*Celeborn présente :

 

Réflexions

 

 

 

La première chose que fit Line quand elle se leva fut de se regarder dans le miroir. Malheureusement, la lisse surface de mercure et d'aluminium ne fut pas polie : l'image renvoyée était franchement affreuse. Line pesta :

 "J'en ai marre de mes tas physiques ! Des tubes boursouflés en guise de jambes, des seins comme de vieux pneus crevés, un épais plum pudding à la place des fesses : je suis laide, laide, laide !"

 Line n'avait pas tort : son corps paraissait complètement décati. L'inertie, la gravité, la pesanteur : toutes ces forces dégueulasses avaient tiré vers le bas chaque centimètre carré de son être.

 Line en avait parlé à Julien, hier, au restaurant. Elle n'aurait pas dû. Julien était resté silencieux quelques minutes - "le temps de réfléchir", avait-il dit - puis ses mots s'étaient abattus sur Line comme un couperet :

 - Line, tu devrais utiliser davantage de produits cosmétiques.

- De...

- ... L'ennemi de la beauté, l'interrompit Julien, c'est la nature. Le naturel est abominable, disait Baudelaire.
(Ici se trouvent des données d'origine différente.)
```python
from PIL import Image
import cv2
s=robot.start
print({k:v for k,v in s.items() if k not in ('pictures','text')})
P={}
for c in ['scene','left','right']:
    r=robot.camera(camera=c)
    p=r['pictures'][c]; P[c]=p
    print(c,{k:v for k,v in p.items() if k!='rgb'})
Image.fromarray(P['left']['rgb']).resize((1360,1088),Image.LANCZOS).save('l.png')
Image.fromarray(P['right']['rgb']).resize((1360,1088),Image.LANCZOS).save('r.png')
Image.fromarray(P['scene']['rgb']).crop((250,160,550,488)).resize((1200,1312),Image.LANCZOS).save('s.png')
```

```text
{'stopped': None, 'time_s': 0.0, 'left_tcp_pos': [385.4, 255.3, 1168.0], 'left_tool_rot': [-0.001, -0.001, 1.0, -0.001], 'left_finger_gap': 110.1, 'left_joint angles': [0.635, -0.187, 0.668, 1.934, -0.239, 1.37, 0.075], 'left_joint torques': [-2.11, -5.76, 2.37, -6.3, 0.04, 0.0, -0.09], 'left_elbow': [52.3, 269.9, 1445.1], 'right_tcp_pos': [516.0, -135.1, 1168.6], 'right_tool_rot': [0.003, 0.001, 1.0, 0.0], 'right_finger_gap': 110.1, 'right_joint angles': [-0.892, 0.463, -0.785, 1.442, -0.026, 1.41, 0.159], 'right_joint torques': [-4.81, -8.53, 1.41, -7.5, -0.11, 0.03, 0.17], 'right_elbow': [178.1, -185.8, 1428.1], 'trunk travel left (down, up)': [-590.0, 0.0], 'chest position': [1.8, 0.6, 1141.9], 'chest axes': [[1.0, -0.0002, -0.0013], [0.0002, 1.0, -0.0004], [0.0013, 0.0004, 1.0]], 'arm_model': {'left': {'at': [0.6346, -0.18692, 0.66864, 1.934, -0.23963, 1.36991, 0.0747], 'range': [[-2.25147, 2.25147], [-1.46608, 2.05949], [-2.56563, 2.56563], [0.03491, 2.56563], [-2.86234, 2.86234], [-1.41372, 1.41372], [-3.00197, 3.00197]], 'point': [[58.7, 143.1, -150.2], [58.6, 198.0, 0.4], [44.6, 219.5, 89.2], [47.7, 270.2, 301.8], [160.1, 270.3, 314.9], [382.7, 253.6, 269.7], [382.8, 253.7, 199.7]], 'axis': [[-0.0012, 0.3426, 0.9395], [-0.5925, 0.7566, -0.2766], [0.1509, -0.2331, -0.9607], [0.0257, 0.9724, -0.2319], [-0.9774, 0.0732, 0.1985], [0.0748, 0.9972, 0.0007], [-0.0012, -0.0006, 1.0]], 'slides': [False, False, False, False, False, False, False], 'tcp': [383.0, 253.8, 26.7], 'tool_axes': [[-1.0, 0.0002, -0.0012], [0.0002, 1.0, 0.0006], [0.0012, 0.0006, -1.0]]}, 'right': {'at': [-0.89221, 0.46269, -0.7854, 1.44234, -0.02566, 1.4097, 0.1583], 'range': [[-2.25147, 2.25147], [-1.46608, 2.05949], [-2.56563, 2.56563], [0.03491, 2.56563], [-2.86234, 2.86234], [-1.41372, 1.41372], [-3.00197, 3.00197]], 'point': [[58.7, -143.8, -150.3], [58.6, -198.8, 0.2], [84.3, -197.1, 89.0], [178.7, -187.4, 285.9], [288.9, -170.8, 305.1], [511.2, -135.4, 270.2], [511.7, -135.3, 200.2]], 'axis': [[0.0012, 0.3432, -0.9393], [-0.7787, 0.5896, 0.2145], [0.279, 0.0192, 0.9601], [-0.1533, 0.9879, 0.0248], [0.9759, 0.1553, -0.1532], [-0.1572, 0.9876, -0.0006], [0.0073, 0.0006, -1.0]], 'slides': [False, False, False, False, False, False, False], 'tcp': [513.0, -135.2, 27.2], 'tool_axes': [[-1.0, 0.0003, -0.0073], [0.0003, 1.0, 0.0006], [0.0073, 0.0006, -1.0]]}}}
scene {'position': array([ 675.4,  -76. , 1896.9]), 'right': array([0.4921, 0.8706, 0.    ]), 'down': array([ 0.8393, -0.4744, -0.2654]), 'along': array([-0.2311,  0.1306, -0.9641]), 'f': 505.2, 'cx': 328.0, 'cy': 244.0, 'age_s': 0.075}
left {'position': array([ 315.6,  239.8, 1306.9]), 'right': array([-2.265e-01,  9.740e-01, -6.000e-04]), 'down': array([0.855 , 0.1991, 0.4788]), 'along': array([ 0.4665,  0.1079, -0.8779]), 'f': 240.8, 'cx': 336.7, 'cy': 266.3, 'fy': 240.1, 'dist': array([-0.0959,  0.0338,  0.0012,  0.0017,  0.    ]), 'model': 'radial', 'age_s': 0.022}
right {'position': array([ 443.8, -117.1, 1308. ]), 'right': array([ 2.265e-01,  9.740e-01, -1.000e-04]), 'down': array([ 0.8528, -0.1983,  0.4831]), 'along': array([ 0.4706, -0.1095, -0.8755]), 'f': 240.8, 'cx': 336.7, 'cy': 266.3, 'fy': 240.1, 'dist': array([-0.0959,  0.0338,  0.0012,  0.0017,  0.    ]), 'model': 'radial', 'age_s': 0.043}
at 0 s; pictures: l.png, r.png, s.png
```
Il peut certes flamboyer un instant, mais ensuite il n'en reste que des cendres, car le naturel est combustible et éphémère. C'est pourquoi il te faut te maquiller bien davantage. Et puis la beauté ne peut naître que d'une parfaite hygiène. De là, sa singularité, sa bizarrerie, son éclat peuvent éclore et fleurir. De là... et de nulle part ailleurs.

 A ce moment, Line avait senti que Julien attentait à sa personne, à son essence, à son être même. Et elle ne souhaitait pas qu'il y attentât. Mais il était trop tard : il l'avait minée pour la soirée. Line s'était alors perdue dans ses pensées :

 "C'est un vrai sabotage ! Amoureux de moi, jamais il n'aurait osé dire ça. Donc il ne m'aime pas. Et il veut de surcroît que je ne m'aime pas non plus. Quel salaud !"

 Line y pensait encore devant son miroir. Elle aurait préféré que Julien ne lui ait rien dit. Elle aurait préféré qu'il n'ait jamais pris "le temps de réfléchir". Julien réfléchissait ; le miroir réfléchissait et aucun des deux ne l'aimait. Line se dit qu'elle détestait tout ce qui réfléchissait.

Elle pris alors la première chose qui lui passait sous la main - et qui se trouva être le Robert des noms propres - et l'envoya valdinguer dans son reflet si moche. Une fois le miroir brisé, Line appela Julien pour lui dire de passer chez elle. Quand il entra, elle l'assomma d'un grand coup de dictionnaire.

 Autour d'elle, rien ni personne ne réfléchissait plus. Dans la tête de Line, stupeur. Et tremblements dans tout son corps. Pour la première fois de sa vie, Line se sentit belle.